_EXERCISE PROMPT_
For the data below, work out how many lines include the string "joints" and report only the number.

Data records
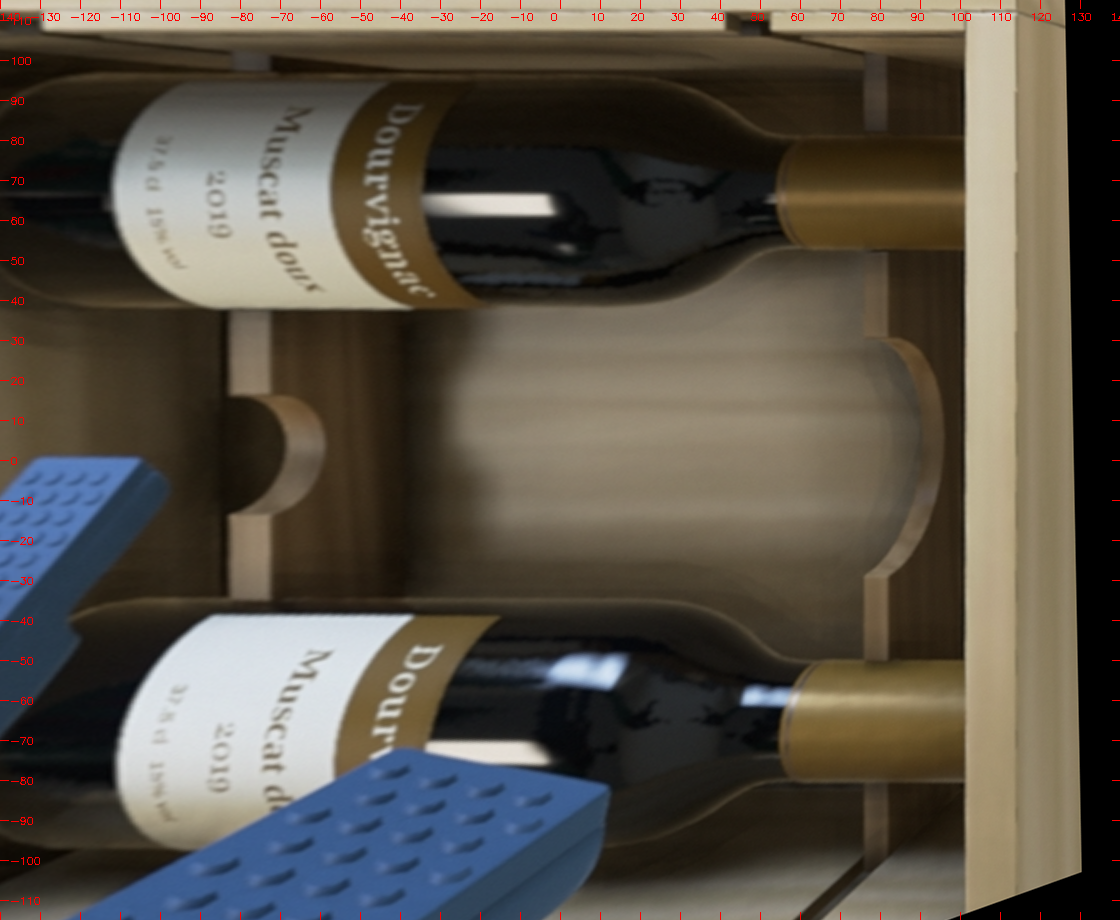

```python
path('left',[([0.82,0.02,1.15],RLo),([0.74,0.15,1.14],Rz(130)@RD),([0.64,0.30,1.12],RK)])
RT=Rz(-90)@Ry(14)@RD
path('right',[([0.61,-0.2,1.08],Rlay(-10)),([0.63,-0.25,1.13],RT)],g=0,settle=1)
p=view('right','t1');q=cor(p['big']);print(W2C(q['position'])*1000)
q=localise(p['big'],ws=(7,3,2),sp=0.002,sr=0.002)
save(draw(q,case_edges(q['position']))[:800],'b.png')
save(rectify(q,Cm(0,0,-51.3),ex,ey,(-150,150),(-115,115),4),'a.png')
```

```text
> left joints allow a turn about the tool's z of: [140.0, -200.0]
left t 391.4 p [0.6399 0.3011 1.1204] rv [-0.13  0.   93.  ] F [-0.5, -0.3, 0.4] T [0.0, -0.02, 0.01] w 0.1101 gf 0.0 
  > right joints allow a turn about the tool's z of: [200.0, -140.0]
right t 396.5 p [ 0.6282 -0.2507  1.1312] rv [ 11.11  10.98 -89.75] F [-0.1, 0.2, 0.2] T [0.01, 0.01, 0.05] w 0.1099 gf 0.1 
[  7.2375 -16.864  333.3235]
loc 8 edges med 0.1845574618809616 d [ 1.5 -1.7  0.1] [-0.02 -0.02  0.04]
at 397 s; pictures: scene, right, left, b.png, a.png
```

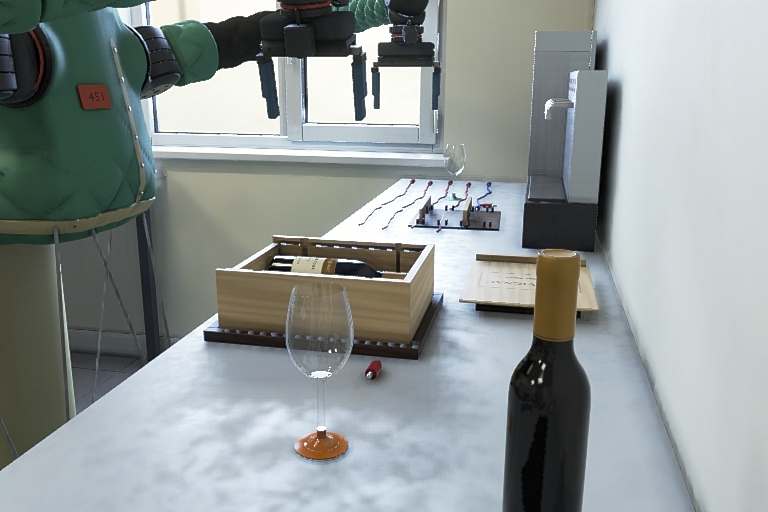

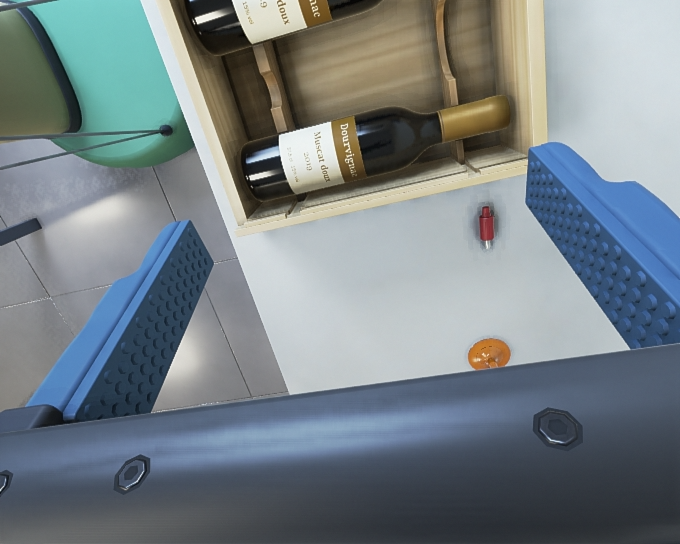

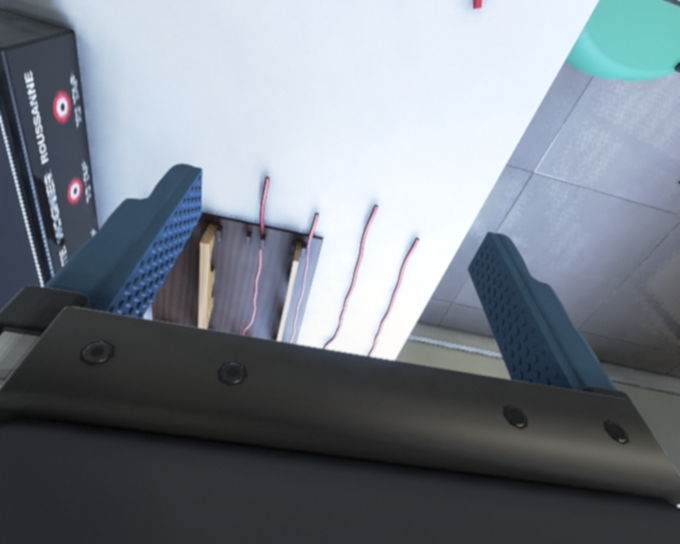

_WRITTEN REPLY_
2